Mal tensed, waiting to hear his wife’s voice. Instead, a man who sounded already drunk called out, “You mind if I bring me a video recording device in here on a tripod?”

Gus looked up. Windshield smiled, and Mal turned around to find a stranger. Was this some kind of joke? he wondered. Is somebody playing a trick on me? Gus said, “What?”

The man walked in. He wore cowboy boots. “Pat Taft,” he said, as if everyone should recognize him. He stuck out his hand to shake with Gus. “Prison Tat Pat, they call me. I need to film myself everywhere I go. It’s a long story that involves an ex-wife.”

Mal said, “Okay. Funny. I don’t get it yet, but I know that Brenda’s behind this somehow.”

Gus said, “Long’s it don’t end up on Cops or America’s Most Wanted, you do what you want.”

“It’ll end up on one of the goddamn home decorating shows, believe me,” Mal said. “Ha ha ha. I get it. Brenda’s gone too far this time.”

Prison Tat Pat seemed to have a thyroid problem, which made the regulars think that he kept a look of surprise on his face. He said, “I’ve been doing it between here and Nashville. Everywhere I go. I just set up the camera and prove that I act and react normal with people. My ex-wife says she left me ’cause I couldn’t act and react properly in public. I’m going to send her the video, when the time’s right.” He screwed the camcorder onto a miniature tripod and placed it on the far end of the bar, opposite of Windshield. He got behind it and looked through the eyepiece, focused.

Windshield said, “This ain’t ever happened here. You gone be famous, Gus.”

Gus said, “Tell me again what this is all about? There’s a six drink minimum for capturing our essence.”

Mal looked at Gus and squinted. “Capturing our essence? What’d you do, go to perfume college?”

Pat Taft said, “Okay. Here we go. Mind if I sit down?” He sat two stools away from Mal and stuck the knuckles on his right hand out. “This is why they call me Prison Tat Pat.”

Where most people have L-O-V-E or

H-A-T-E tattooed in India ink or cigarette ashes across their knuckles, Pat Taft had a crude G-O-L-D. Windshield got up from his seat to examine it. He said, “Cold.”

Gold,” Pat Taft said. “It says Gold.

“That’s a good idea,” Windshield said. “You could put ‘Hot’ on the other hand, and then you’d always remember which handle on the sink meant what. Like if you got All-timer’s you could remember what was hot and what was cold.” He lost interest and returned to his seat.

Mal Mardis placed the film in his right-side pants pocket. He said, “It kind of does look like C-O-L-D.”

“Well it’s not. Anyway, I’m from Nashville. Just quit my job working as a stockbroker, you know. Been with Edward Jones for sixteen years. Company didn’t like what I was doing, letting my clients get all rich and all. They said that the last thing a brokerage firm needs is people making so much money that they can afford to buy a computer and start trading on-line, you know. I wouldn’t toe the company line. No, sir. They’d tell me to push Putnam Voyager mutual funds, or Doubleclick, and to not let anyone buy a stock under four dollars a share. Let me just say that I got people into Amazon and Google when they went public going for nothing.” Gus cleared his throat and didn’t make eye contact with anyone.

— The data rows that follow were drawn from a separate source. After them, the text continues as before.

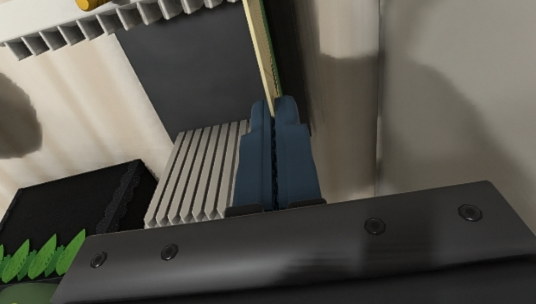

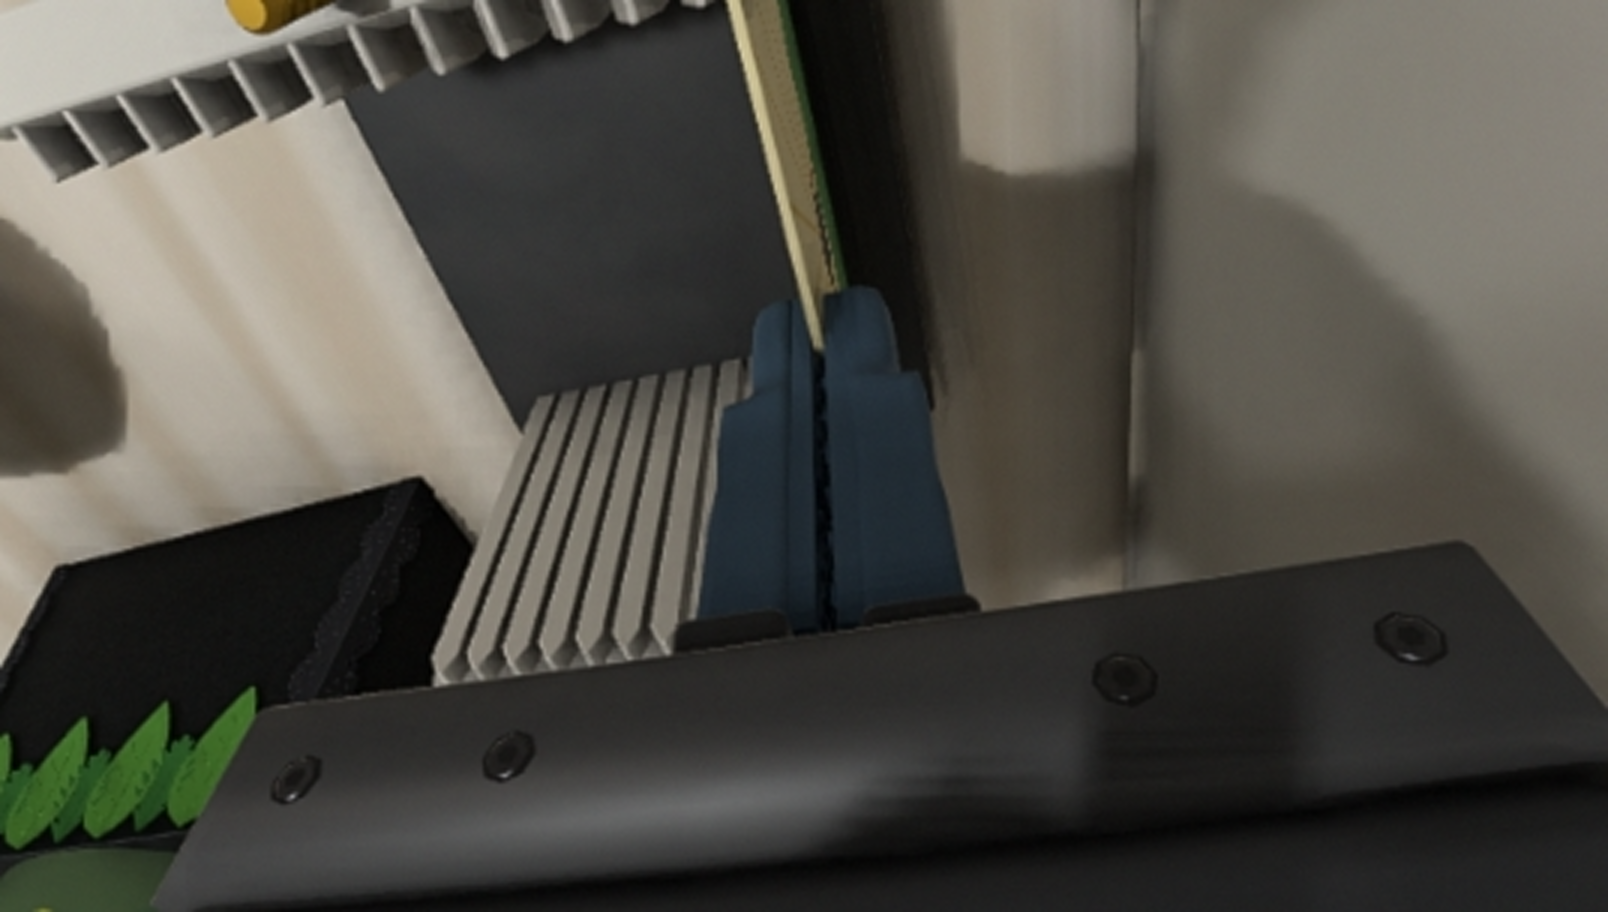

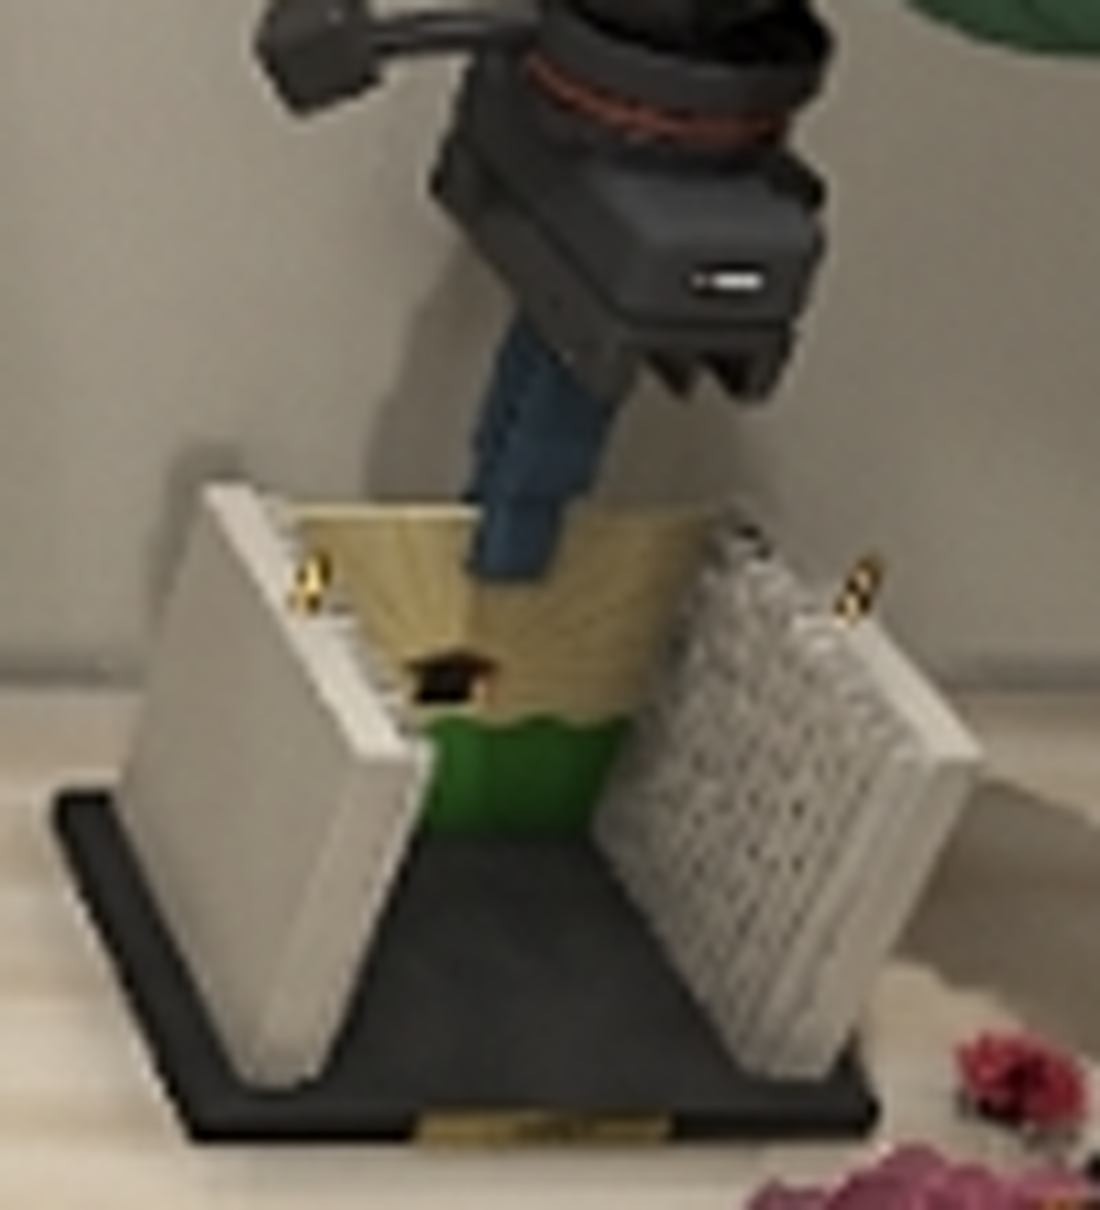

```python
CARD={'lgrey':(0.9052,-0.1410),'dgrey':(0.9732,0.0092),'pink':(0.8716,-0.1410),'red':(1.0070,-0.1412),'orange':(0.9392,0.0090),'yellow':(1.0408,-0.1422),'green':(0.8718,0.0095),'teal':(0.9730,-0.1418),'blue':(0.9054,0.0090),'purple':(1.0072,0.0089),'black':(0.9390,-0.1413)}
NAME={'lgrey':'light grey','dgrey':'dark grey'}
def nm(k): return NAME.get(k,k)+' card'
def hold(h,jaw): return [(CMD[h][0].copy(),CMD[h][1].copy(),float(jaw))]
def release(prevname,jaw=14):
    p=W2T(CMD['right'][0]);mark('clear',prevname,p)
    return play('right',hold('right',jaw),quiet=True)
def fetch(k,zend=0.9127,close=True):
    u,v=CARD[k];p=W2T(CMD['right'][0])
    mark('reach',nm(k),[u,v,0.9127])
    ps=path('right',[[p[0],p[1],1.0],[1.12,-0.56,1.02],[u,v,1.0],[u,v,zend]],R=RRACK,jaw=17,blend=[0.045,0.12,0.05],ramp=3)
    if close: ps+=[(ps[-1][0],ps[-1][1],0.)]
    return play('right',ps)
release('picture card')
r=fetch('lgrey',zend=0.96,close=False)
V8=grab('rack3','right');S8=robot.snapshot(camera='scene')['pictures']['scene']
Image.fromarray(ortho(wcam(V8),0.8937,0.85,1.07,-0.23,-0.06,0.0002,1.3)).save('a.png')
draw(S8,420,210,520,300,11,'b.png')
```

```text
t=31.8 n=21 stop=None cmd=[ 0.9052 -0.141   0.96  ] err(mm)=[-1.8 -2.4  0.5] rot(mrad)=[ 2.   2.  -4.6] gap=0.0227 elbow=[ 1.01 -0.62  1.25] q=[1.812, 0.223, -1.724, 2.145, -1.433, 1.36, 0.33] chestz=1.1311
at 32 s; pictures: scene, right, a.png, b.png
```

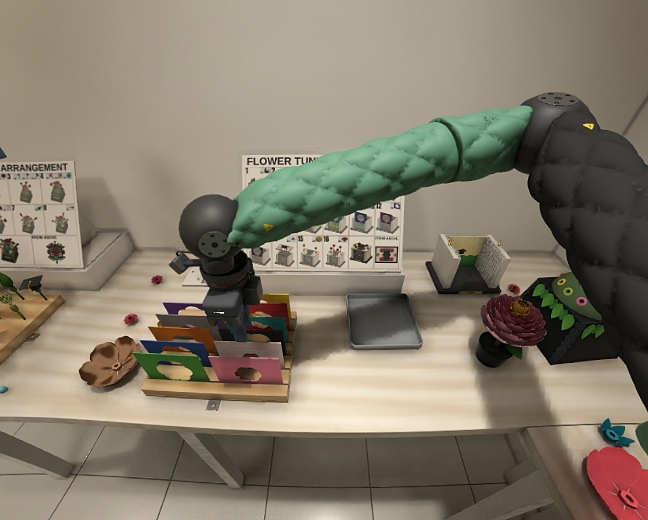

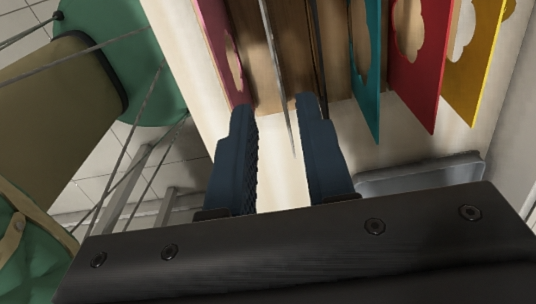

Mal looked past Prison Tat Pat at the red light on his camcorder. He brushed hair out of his face. He said, “I work for Home Depot. I get stock options, but I don’t trust the market.”

“He won $250,000 playing one them scratch cards,” Gus said. “Now he’s got a house that’s worth eighty grand on the outside, and about two hundred grand on the inside.”

Prison Tat Pat didn’t respond. He said, “So I lost my job—and I used to be the stockbroker for the likes of Sheb Wooley and Porter Wagoner and Boxcar Willie, you know—and Emma left me, and I decided that I was going to do what I’ve always wanted to do. I sold my house, bought an RV, and am on my way to Myrtle Beach. I tattooed myself on the right hand, but I can’t decide on what I want to do with the left. Maybe I’ll print out B-R-I-C-K. Or S-O-L-I-D. Or C-O-I-N. Not only am I going to prove that I can keep up a conversation with normal people, but I’m going to prove I have a dangerous side to me. Emma said she thought I was too safe, too absorbed. So here we are.” He turned to Gus and said, “If you got moonshine, then I’d like to buy some moonshine. If you don’t, then I guess I’ll take a Miller Lite.”

Windshield got up off his stool and looked down at the river. He said, “Is that your Winnebago nose down in the river? That ain’t safe.”

Prison Tat Pat hadn’t used the parking brake. He said, “I would cuss, but I don’t want it on camera.”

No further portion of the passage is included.